We first conduct a pilot study on a large-scale cloud system, Huawei Cloud, demonstrating that instances having similar functionalities share similar communication and resource usage patterns.
Motivated by these findings, we formulate the identification of functional clusters as a clustering problem and propose a non-intrusive solution called Prism.
- Score: 32.18320298895805
- License: http://creativecommons.org/licenses/by-nc-nd/4.0/
- Abstract: Ensuring the reliability of cloud systems is critical for both cloud vendors
and customers. Cloud systems often rely on virtualization techniques to create
instances of hardware resources, such as virtual machines. However,
virtualization hinders the observability of cloud systems, making it
challenging to diagnose platform-level issues. To improve system observability,
we propose to infer functional clusters of instances, i.e., groups of instances
having similar functionalities. We first conduct a pilot study on a large-scale
cloud system, i.e., Huawei Cloud, demonstrating that instances having similar
functionalities share similar communication and resource usage patterns.

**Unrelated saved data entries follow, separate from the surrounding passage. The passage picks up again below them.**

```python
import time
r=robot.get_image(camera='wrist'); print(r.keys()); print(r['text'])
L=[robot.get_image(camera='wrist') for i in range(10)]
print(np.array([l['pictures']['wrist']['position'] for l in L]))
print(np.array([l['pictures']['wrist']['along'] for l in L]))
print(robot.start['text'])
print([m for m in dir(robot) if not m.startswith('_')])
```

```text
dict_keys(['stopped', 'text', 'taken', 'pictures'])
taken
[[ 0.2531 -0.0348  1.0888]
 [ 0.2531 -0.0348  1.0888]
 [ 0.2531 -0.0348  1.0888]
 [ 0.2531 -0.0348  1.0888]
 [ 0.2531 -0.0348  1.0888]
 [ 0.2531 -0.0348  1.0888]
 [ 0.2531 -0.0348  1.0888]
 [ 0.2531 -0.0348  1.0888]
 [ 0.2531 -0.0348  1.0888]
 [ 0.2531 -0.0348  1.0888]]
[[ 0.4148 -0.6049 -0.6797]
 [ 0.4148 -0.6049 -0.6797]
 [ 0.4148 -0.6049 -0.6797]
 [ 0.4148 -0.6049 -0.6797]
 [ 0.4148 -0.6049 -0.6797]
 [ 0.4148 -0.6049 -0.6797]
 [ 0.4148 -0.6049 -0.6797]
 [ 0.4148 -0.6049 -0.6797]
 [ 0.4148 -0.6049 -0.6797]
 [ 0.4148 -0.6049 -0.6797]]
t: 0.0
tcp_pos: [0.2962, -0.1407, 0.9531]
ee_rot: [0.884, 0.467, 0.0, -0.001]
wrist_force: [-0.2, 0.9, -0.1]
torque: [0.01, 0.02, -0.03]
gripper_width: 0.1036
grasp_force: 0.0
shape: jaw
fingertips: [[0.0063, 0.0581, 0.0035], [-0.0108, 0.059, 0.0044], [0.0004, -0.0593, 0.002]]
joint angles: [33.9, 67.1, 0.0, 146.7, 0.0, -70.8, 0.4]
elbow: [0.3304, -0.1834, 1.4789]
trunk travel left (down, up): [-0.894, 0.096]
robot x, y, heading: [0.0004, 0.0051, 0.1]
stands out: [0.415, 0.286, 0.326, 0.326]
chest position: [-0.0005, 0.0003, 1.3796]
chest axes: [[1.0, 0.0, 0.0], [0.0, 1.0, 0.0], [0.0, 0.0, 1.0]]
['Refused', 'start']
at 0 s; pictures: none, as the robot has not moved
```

Motivated by these findings, we formulate the identification of functional
clusters as a clustering problem and propose a non-intrusive solution called
Prism. Prism adopts a coarse-to-fine clustering strategy. It first partitions
instances into coarse-grained chunks based on communication patterns. Within
each chunk, Prism further groups instances with similar resource usage patterns
to produce fine-grained functional clusters. Such a design reduces noises in
the data and allows Prism to process massive instances efficiently. We evaluate
Prism on two datasets collected from the real-world production environment of
Huawei Cloud. Our experiments show that Prism achieves a v-measure of ~0.95,
surpassing existing state-of-the-art solutions. Additionally, we illustrate the
integration of Prism within monitoring systems for enhanced cloud reliability
through two real-world use cases.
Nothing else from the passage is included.